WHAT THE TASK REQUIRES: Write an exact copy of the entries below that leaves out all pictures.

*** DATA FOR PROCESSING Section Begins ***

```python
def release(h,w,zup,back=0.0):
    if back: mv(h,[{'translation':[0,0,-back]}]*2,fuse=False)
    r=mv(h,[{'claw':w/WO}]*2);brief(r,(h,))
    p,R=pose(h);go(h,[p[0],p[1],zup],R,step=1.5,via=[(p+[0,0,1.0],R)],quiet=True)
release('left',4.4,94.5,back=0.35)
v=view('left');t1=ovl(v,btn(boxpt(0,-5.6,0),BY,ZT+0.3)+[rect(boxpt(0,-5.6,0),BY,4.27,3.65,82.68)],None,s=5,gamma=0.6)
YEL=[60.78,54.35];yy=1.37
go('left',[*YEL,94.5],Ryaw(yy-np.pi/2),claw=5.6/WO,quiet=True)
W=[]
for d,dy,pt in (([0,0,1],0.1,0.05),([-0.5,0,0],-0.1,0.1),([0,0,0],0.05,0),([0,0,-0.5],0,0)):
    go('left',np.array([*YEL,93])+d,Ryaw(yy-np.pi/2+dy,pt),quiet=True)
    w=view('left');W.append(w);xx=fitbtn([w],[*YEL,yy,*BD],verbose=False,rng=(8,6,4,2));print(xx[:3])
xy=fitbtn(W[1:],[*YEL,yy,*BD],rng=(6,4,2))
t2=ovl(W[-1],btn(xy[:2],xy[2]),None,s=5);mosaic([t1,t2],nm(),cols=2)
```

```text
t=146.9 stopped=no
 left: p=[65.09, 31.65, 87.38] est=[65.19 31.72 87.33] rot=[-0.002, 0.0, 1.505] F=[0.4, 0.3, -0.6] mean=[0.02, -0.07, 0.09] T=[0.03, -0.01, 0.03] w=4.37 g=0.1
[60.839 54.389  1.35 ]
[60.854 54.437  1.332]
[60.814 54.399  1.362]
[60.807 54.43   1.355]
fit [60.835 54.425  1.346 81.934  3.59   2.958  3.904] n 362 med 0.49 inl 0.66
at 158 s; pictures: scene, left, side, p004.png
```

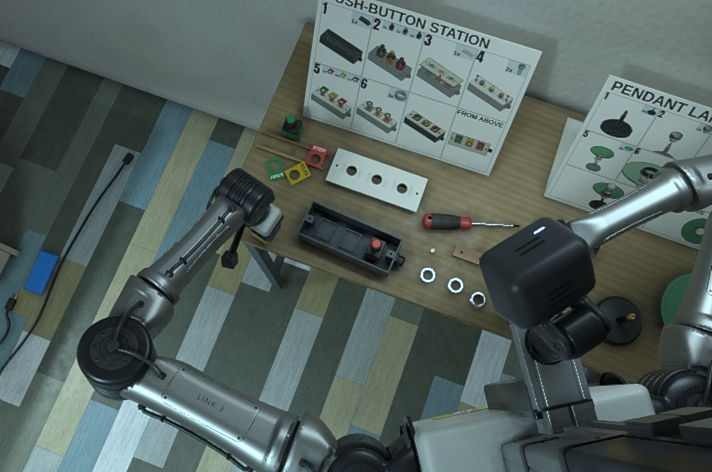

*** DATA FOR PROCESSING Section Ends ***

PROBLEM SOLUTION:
```python
def release(h,w,zup,back=0.0):
    if back: mv(h,[{'translation':[0,0,-back]}]*2,fuse=False)
    r=mv(h,[{'claw':w/WO}]*2);brief(r,(h,))
    p,R=pose(h);go(h,[p[0],p[1],zup],R,step=1.5,via=[(p+[0,0,1.0],R)],quiet=True)
release('left',4.4,94.5,back=0.35)
v=view('left');t1=ovl(v,btn(boxpt(0,-5.6,0),BY,ZT+0.3)+[rect(boxpt(0,-5.6,0),BY,4.27,3.65,82.68)],None,s=5,gamma=0.6)
YEL=[60.78,54.35];yy=1.37
go('left',[*YEL,94.5],Ryaw(yy-np.pi/2),claw=5.6/WO,quiet=True)
W=[]
for d,dy,pt in (([0,0,1],0.1,0.05),([-0.5,0,0],-0.1,0.1),([0,0,0],0.05,0),([0,0,-0.5],0,0)):
    go('left',np.array([*YEL,93])+d,Ryaw(yy-np.pi/2+dy,pt),quiet=True)
    w=view('left');W.append(w);xx=fitbtn([w],[*YEL,yy,*BD],verbose=False,rng=(8,6,4,2));print(xx[:3])
xy=fitbtn(W[1:],[*YEL,yy,*BD],rng=(6,4,2))
t2=ovl(W[-1],btn(xy[:2],xy[2]),None,s=5);mosaic([t1,t2],nm(),cols=2)
```

```text
t=146.9 stopped=no
 left: p=[65.09, 31.65, 87.38] est=[65.19 31.72 87.33] rot=[-0.002, 0.0, 1.505] F=[0.4, 0.3, -0.6] mean=[0.02, -0.07, 0.09] T=[0.03, -0.01, 0.03] w=4.37 g=0.1
[60.839 54.389  1.35 ]
[60.854 54.437  1.332]
[60.814 54.399  1.362]
[60.807 54.43   1.355]
fit [60.835 54.425  1.346 81.934  3.59   2.958  3.904] n 362 med 0.49 inl 0.66
at 158 s; pictures: scene, left, side, p004.png
```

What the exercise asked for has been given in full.